The Expats by Chris Pavone – Book Review

expats_coverFun, fast read for the summer; part spy thriller, part domestic drama.

Kate and Dexter are a couple with two small children living in Washington D.C.; she works for the government and he’s a specialist in electronic banking security, who one day gets a lucrative offer to work for a bank in Luxembourg, of all places. So they move to Europe and now Kate finds her days filled with endless housecleaning, playdates, and coffee and gossip with the other expat wives, while her husband works long hours and takes barely any participation in the family life. Soon, Kate gets suspicious about her husband’s absences, and feels that things aren’t quite right with the American couple they made friends with. There’s a good reason for her disquiet other than sheer boredom – Kate is an ex-CIA field operative with a chequered past, a fact she managed to hide from her husband for the entire time they’ve been married. Is her past finally catching up to her, or is her husband up to no good?

The book is split between two timelines: the first one is Kate and Dexter’s life in Luxembourg, and the second is set some months later in the present, with the family now living in Paris. So there are all sorts of intriguing hints and foreshadowings everywhere to pique your curiosity and keep you reading as more and more twists and revelations pile up. This plots within plots within plots approach gets a bit much near the end, but overall the book is heaps of fun. I also liked the depiction of the expat experience, which felt very natural and true; I’ve long been settled in Melbourne but I can still remember what it’s like trying to build a new life in a different country with a different language. Those first few months (or years) can be a weird, disorienting, rootless existence where you feel like you’re constantly suspended in midair, and I thought the author captured that state very well. The descriptions of the places Kate and Dexter visit feel like they were written by someone who’s actually been there and done the things characters do, which again is a nice realistic touch – Europe in this book does feel like Europe rather than a generic setting with European names. The book also explores themes like the difficulty some women have adjusting to full-time parenthood after a stimulating career, the secrets partners keep from each other, and whether it’s ok to do wrong things for a right reason.

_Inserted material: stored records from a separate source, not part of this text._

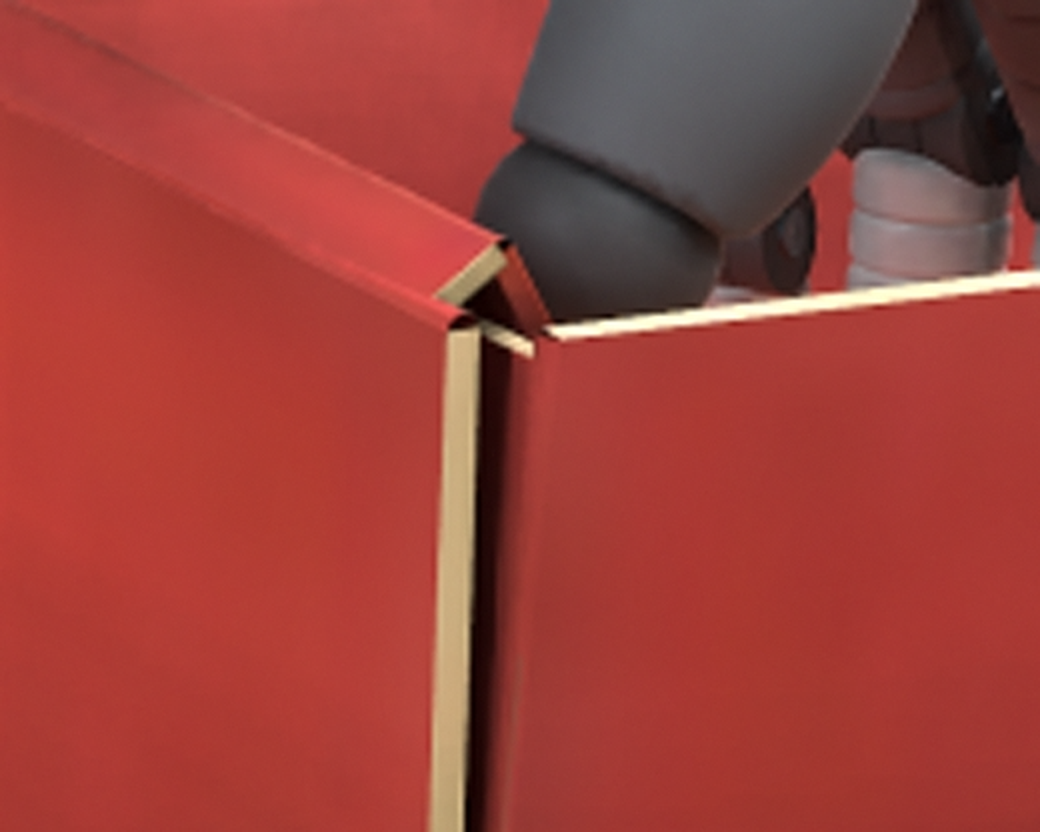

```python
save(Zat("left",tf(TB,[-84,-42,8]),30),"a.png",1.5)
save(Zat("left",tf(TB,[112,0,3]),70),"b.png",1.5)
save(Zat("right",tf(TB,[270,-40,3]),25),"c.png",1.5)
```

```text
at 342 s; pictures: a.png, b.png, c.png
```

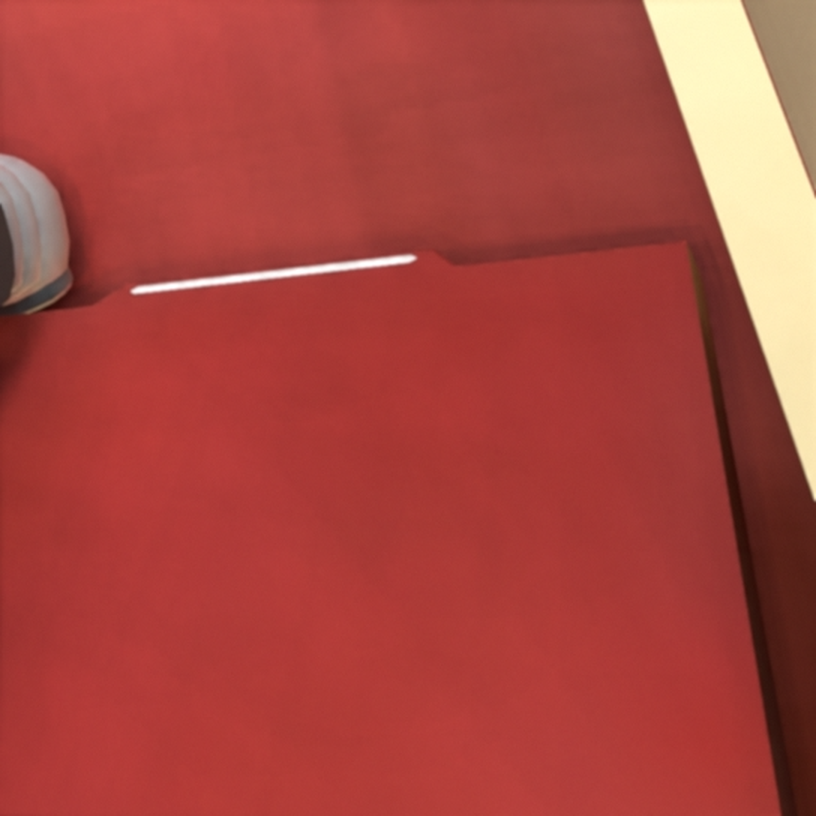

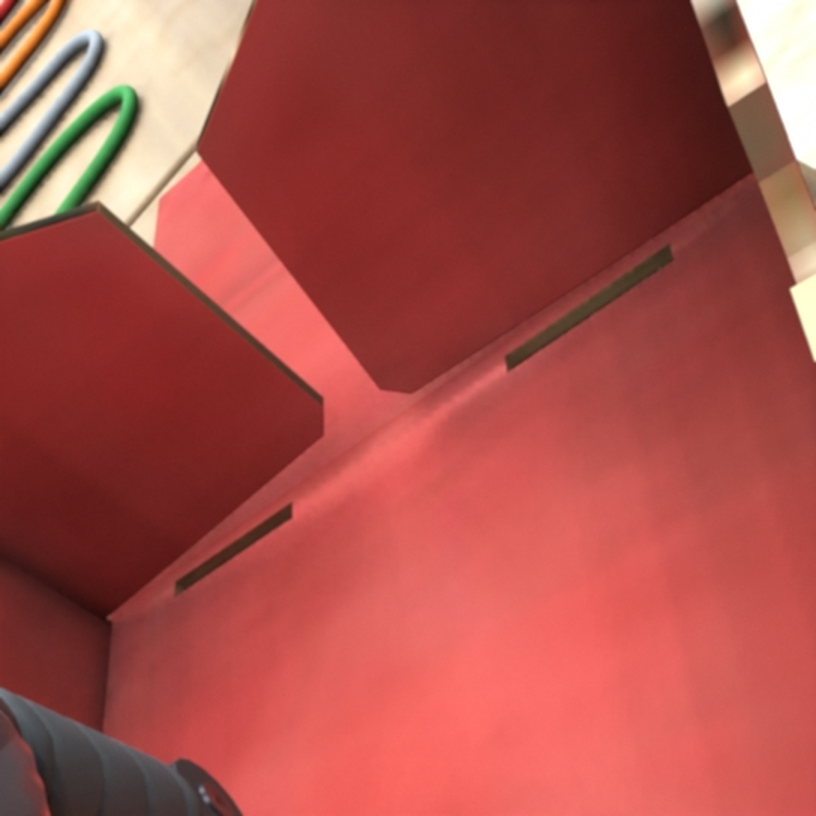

Kate is a well-drawn character, not always likeable but with struggles that are easy to understand. Though I felt that the terrible secret from her past CIA life, when it is eventually revealed, is treated rather glibly, which is a shame considering how heavy it is. Dexter the husband is, unfortunately, a less satisfying character; he’s understandably opaque at first because he and his activities are supposed to be an enigma, but even later on he remains a nothing character with little personality to speak of. Even the American couple Kate comes to suspect, whose true natures are also a mystery, are much better realised characters.